Maharishi Mahesh Yogi had achieved global fame teaching the art of transcendental meditation [AP]

Over hundred Indians, brought to the US as teens from villages in Chhattisgarh and elsewhere in north India to study at two Vedic institutions, are reported to have gone missing.

A report in Hi India, a Chicago-based Indian community newspaper, said of the 1050 young Indians brought to the Maharishi’s Vedic City and the Maharishi University of Management in Fairfield, Iowa, 163 have gone missing in the last one year.

The two institutions are owned and managed by members of the family of Maharishi Mahesh Yogi, who died in 2008. Mahesh Yogi, during this lifetime, had achieved worldwide fame by teaching the art of transcendental meditation.

The Indians were brought to Maharishi’s two institutions to be trained to become Vedic pundits or scholars. They are also called ‘world peace professionals” in ashram speak, say reports.

Under the programme, parents of the children, who are promised their wards would be given school education upto 12th standard and trained to become pundits or masters in Vedic studies and Hindu rites, send their children to the ashram in Fairfield.

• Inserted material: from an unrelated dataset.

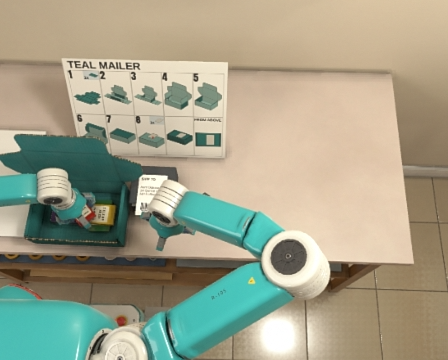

After completion of 10 -15 years the pupils are offered a choice to stay back to work for the organisation or leave to work on their own, the reports say.

The Global Country of World Peace (GCWP) is one of the Maharishi’s many teaching centres. It runs Vedic Pundit programme to “bring about peace on earth where there will be no war”. 

Varsity members of GCWP did not have information on the missing Indians and said, “They have jumped the fence for immigration purposes or for chasing their American Dream,” the newspaper quoted.